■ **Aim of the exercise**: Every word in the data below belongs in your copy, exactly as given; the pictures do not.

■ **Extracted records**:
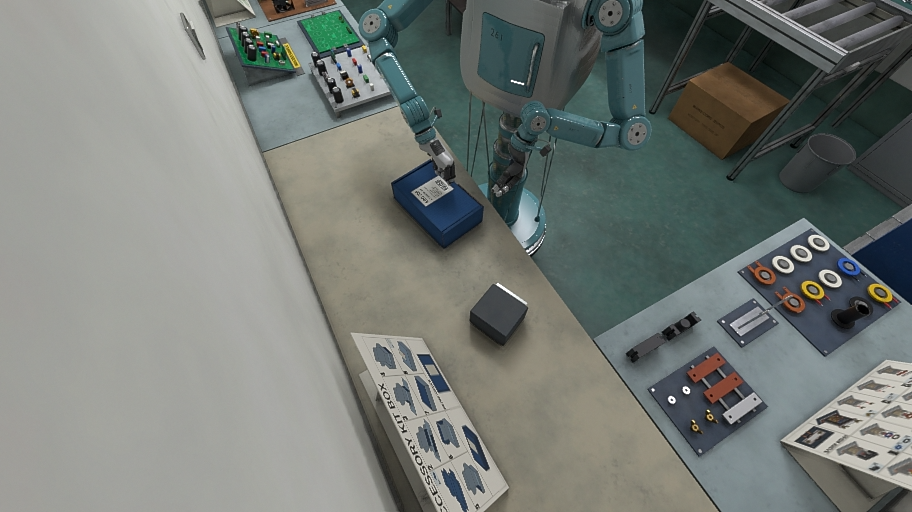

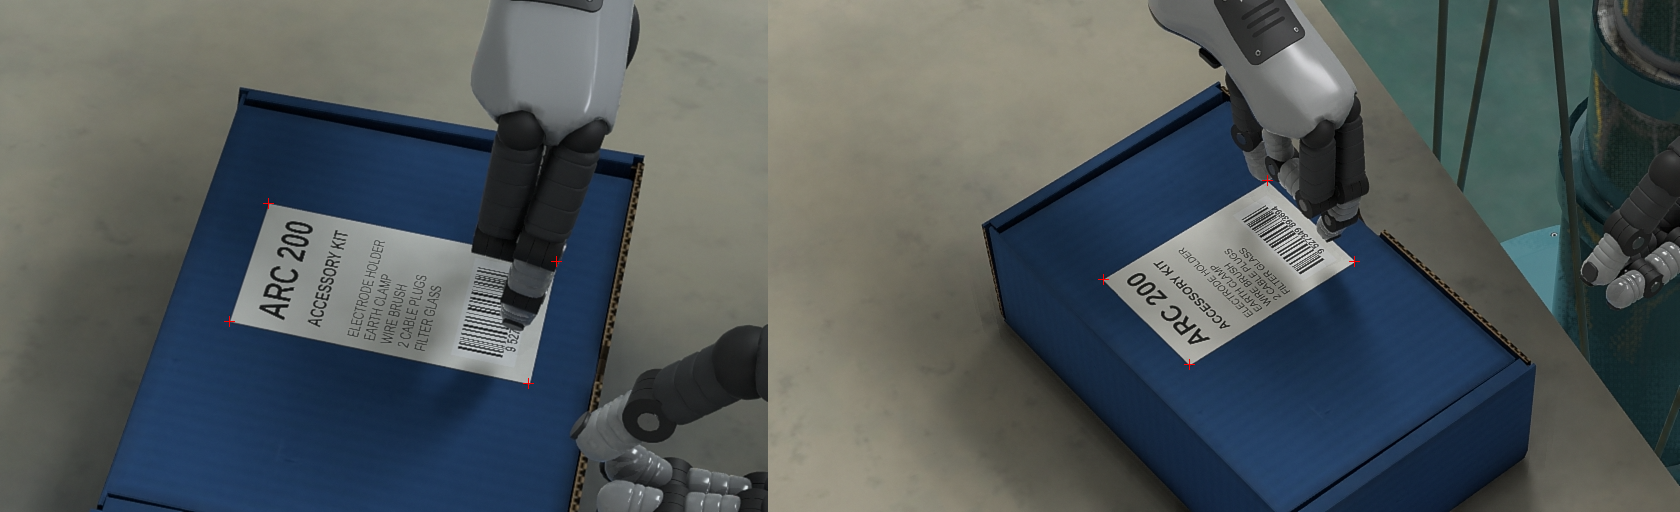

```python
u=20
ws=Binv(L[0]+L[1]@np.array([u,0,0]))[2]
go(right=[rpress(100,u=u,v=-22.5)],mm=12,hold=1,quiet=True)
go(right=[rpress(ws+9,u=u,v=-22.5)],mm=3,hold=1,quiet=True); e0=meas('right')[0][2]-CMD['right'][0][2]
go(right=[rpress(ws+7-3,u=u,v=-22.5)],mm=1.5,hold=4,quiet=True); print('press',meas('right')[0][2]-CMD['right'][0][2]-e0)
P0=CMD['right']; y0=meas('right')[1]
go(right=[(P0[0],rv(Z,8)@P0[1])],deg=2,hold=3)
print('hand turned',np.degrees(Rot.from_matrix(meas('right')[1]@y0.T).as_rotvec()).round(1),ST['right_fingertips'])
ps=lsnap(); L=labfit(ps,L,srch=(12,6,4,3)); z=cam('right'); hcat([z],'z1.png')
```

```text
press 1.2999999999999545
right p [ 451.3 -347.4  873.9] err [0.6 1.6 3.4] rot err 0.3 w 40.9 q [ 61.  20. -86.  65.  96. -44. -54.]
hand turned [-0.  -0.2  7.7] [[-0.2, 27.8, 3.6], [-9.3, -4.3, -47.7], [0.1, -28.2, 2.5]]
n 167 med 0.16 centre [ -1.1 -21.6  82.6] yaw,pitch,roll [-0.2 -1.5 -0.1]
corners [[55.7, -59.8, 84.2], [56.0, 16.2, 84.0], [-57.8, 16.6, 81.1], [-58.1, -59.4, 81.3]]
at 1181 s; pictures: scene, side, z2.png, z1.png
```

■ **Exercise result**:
```python
u=20
ws=Binv(L[0]+L[1]@np.array([u,0,0]))[2]
go(right=[rpress(100,u=u,v=-22.5)],mm=12,hold=1,quiet=True)
go(right=[rpress(ws+9,u=u,v=-22.5)],mm=3,hold=1,quiet=True); e0=meas('right')[0][2]-CMD['right'][0][2]
go(right=[rpress(ws+7-3,u=u,v=-22.5)],mm=1.5,hold=4,quiet=True); print('press',meas('right')[0][2]-CMD['right'][0][2]-e0)
P0=CMD['right']; y0=meas('right')[1]
go(right=[(P0[0],rv(Z,8)@P0[1])],deg=2,hold=3)
print('hand turned',np.degrees(Rot.from_matrix(meas('right')[1]@y0.T).as_rotvec()).round(1),ST['right_fingertips'])
ps=lsnap(); L=labfit(ps,L,srch=(12,6,4,3)); z=cam('right'); hcat([z],'z1.png')
```

```text
press 1.2999999999999545
right p [ 451.3 -347.4  873.9] err [0.6 1.6 3.4] rot err 0.3 w 40.9 q [ 61.  20. -86.  65.  96. -44. -54.]
hand turned [-0.  -0.2  7.7] [[-0.2, 27.8, 3.6], [-9.3, -4.3, -47.7], [0.1, -28.2, 2.5]]
n 167 med 0.16 centre [ -1.1 -21.6  82.6] yaw,pitch,roll [-0.2 -1.5 -0.1]
corners [[55.7, -59.8, 84.2], [56.0, 16.2, 84.0], [-57.8, 16.6, 81.1], [-58.1, -59.4, 81.3]]
at 1181 s; pictures: scene, side, z2.png, z1.png
```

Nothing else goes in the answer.